#Writers: How to Succeed at “Building Platform” Without Really Trying

Reblog and featuring

 

I came across a fantastic article from the blog of author Anne R. Allen. I subscribed to her blogs well over 2 years ago, and I can tell you that Anne runs an always interesting and informative blog for writers. Besides her interesting articles, written by her, and sometimes by her co-host Ruth Harris, Anne also shares links at the end of her blogs for a writer’s ‘FYI’ on current events in the publishing world, contests, submission alerts, etc.

 

 Anne  wrote a post about the importance of building an author and blogging platform for writers. Anne goes into detail about some of the nitty gritty items many of us may tend to overlook as insignificant, and explains why they are not insignificant.

 

Have a look at a partial statement I’ve copied here, then be sure to click on the ‘Continue Reading’ link for so much more.

 

. . .When should you think about your platform?

 

Definitely as soon as you’re ready to send out a story or submit a manuscript to an agent. I’m not saying you’ll automatically get rejected if you have no platform, but editors and agents will Google you, and if they can’t find you on the first SERP (Search Engine Results Page) they may send an automatic rejection. Not all agents and editors are that harsh, but I’ve heard from many who are.

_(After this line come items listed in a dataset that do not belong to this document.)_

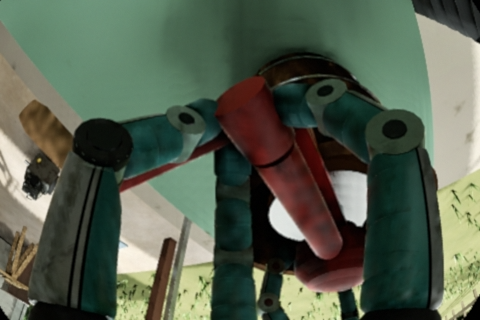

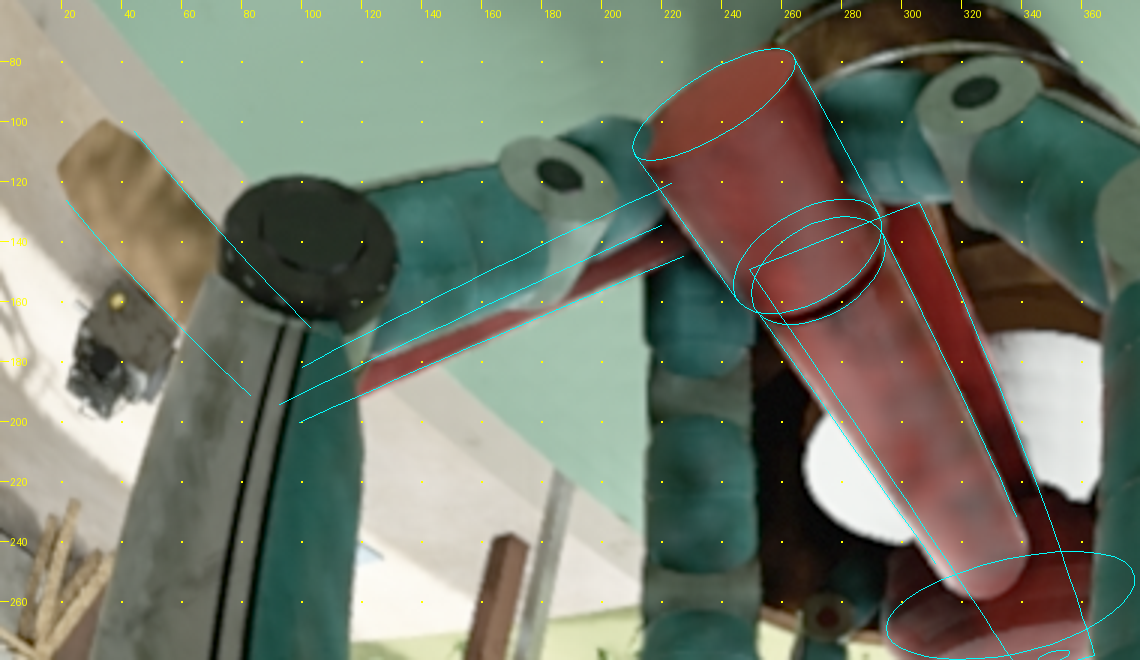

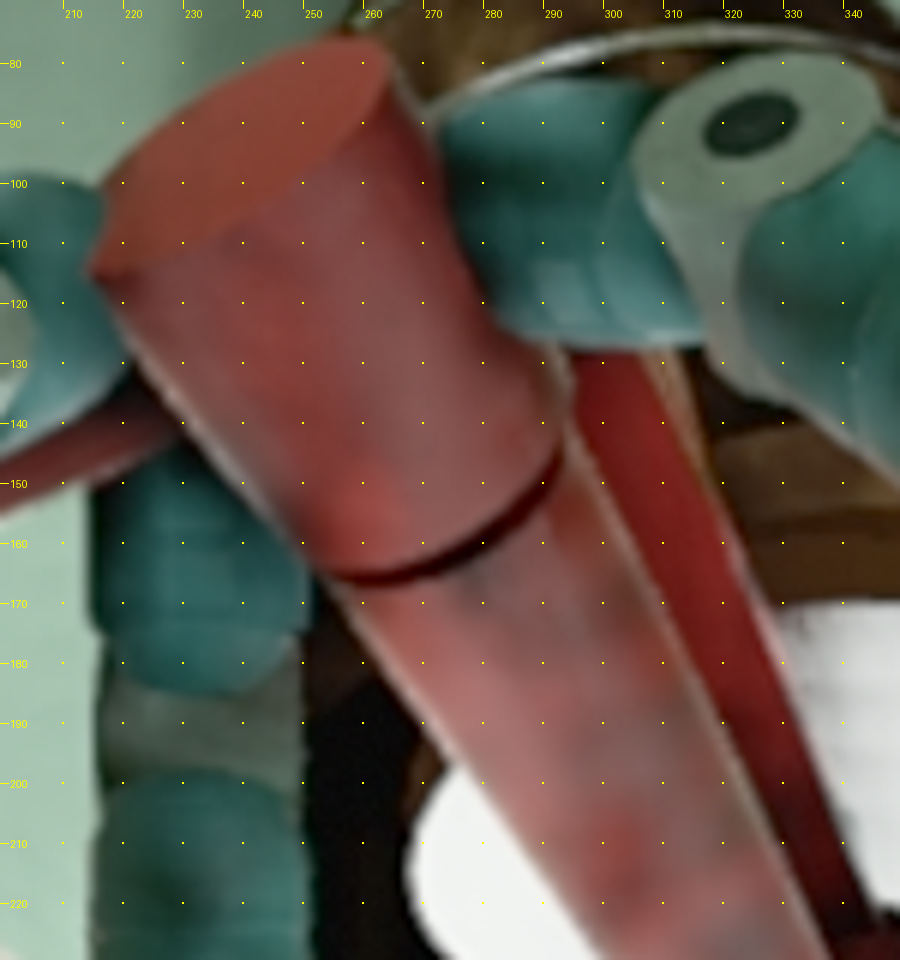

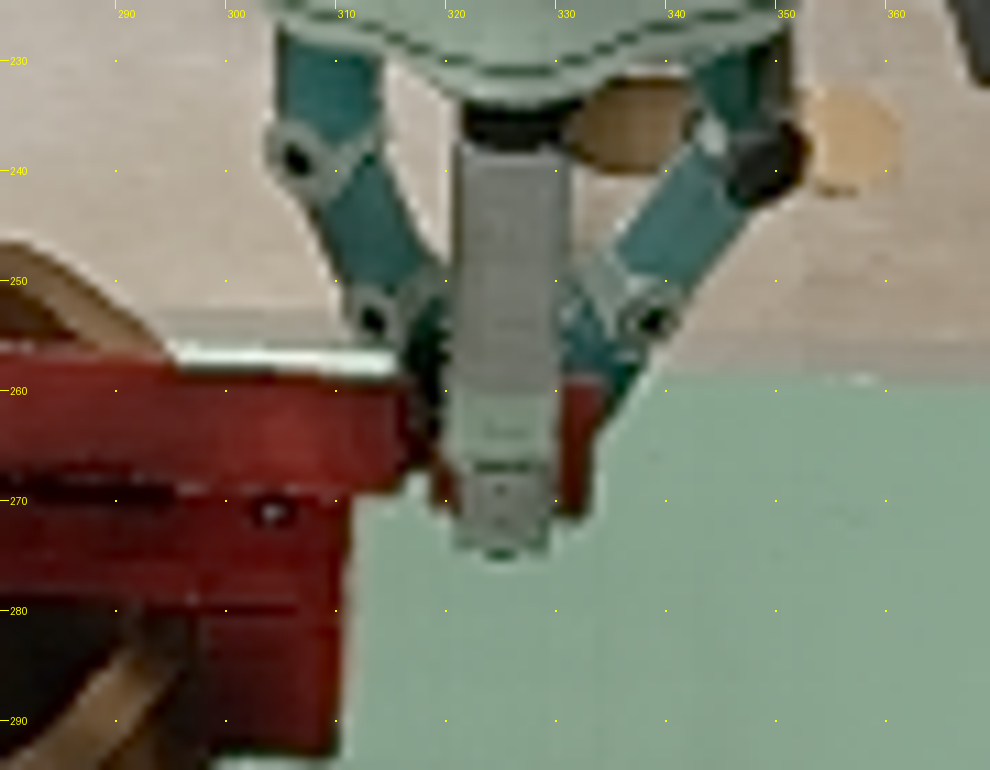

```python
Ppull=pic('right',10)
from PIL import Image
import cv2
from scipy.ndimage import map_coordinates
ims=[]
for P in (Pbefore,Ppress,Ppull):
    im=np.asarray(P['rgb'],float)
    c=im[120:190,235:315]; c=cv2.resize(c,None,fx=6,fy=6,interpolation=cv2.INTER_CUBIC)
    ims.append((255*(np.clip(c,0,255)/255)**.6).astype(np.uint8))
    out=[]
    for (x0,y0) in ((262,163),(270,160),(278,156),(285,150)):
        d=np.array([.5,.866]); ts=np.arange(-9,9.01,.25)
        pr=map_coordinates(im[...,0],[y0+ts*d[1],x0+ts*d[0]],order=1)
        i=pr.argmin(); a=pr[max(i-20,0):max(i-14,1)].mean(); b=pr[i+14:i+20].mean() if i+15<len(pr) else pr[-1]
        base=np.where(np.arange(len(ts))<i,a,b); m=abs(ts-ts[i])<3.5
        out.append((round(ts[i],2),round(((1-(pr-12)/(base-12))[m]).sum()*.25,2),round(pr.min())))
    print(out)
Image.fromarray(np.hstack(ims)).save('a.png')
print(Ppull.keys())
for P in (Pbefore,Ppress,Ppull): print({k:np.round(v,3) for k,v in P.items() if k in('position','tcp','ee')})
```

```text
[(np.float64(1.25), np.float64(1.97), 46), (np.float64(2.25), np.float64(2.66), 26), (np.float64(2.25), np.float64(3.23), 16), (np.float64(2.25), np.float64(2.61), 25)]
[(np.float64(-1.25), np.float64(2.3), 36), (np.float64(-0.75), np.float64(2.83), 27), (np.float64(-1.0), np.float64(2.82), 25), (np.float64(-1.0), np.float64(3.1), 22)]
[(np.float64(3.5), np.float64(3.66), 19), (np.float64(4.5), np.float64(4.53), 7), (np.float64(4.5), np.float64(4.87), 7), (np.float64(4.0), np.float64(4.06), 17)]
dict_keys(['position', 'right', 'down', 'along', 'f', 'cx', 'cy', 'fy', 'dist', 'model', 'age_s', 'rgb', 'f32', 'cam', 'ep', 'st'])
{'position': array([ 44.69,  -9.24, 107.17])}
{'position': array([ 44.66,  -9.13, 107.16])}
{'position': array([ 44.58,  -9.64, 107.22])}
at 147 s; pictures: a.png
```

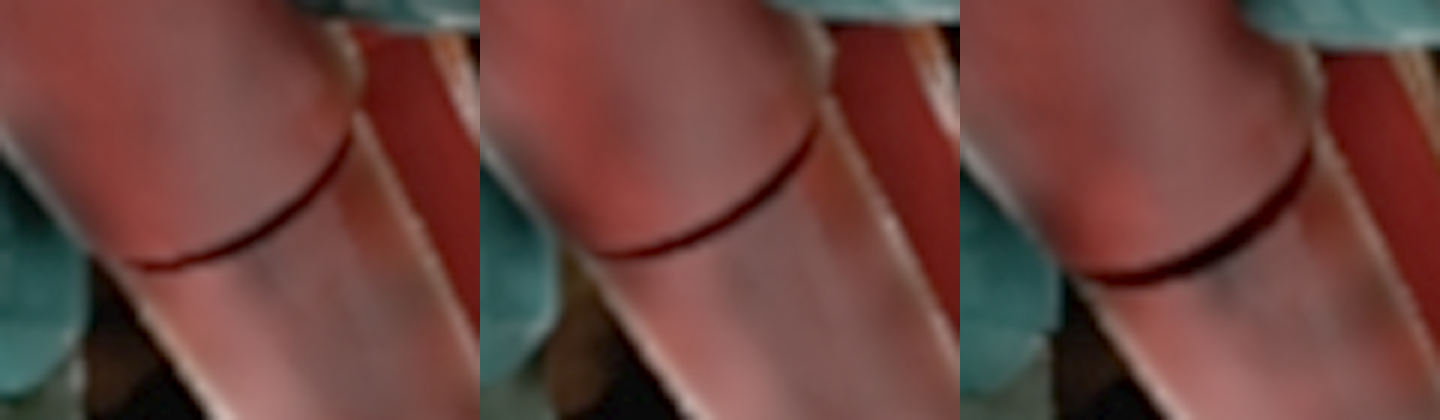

On the other hand some authors obsess too much about platform and waste time on pointless overkill. (More about how to skip the time-wasting stuff in my post, 7 Ways Authors Waste Time Building Platform.)

But many writers ignore platform-building entirely, often because they’re not quite clear on what it means.

It’s true that “platform” isn’t easy to define. Jane Friedman, former Writer’s Digest editor has written extensively about it. She says when agents say they’re looking for author with platform:

“They’re looking for someone with visibility and authority who has proven reach to a target audience.”

This is especially true for nonfiction authors. But no matter what you write, agents, editors, reviewers and even bloggers you’re querying about a guest post are going to put your name into Google and hit the “search” button.

The results are a good indication of your platform. . . .Continue Reading 

 

Blogging: 

 

But there’s something quick, easy and relatively painless you can do right now to raise your search engine profile that won’t take more than a couple of minutes from your writing time.

Ready for it?

Ta-da!

Comment on blogs.
With your real name. (Or whatever name you write under.)

Yup. Comments on high-profile blogs that are on Google’s radar get your name onto that search page. (Also on not-so-high-profile blogs that have been set up by somebody schooled in SEO.) . . . .CONTINUE READING 

 

 

 

DGKaye©2016

34 thoughts on “#Writers: How to Succeed at “Building Platform” Without Really Trying

  1. All great advice. I was just interviewed about my use of social media and how II made it effective. It’s been essential for me, but I also feel the limitations. I can’t want to spend more time on social media. I want to write for my own sense of doing my soul work and my creative work. I’m deciding how far I can go with comments and interaction. I decided to stick with FB (not sure that’s a good choice with where they’re going, so that might change), Twitter, and LinkedIn and let the rest float out there in Neverland. I’m not a fast writer, so I only comment when I trulyy care. Thanks for being an inspiration, Debby, and a great social media user.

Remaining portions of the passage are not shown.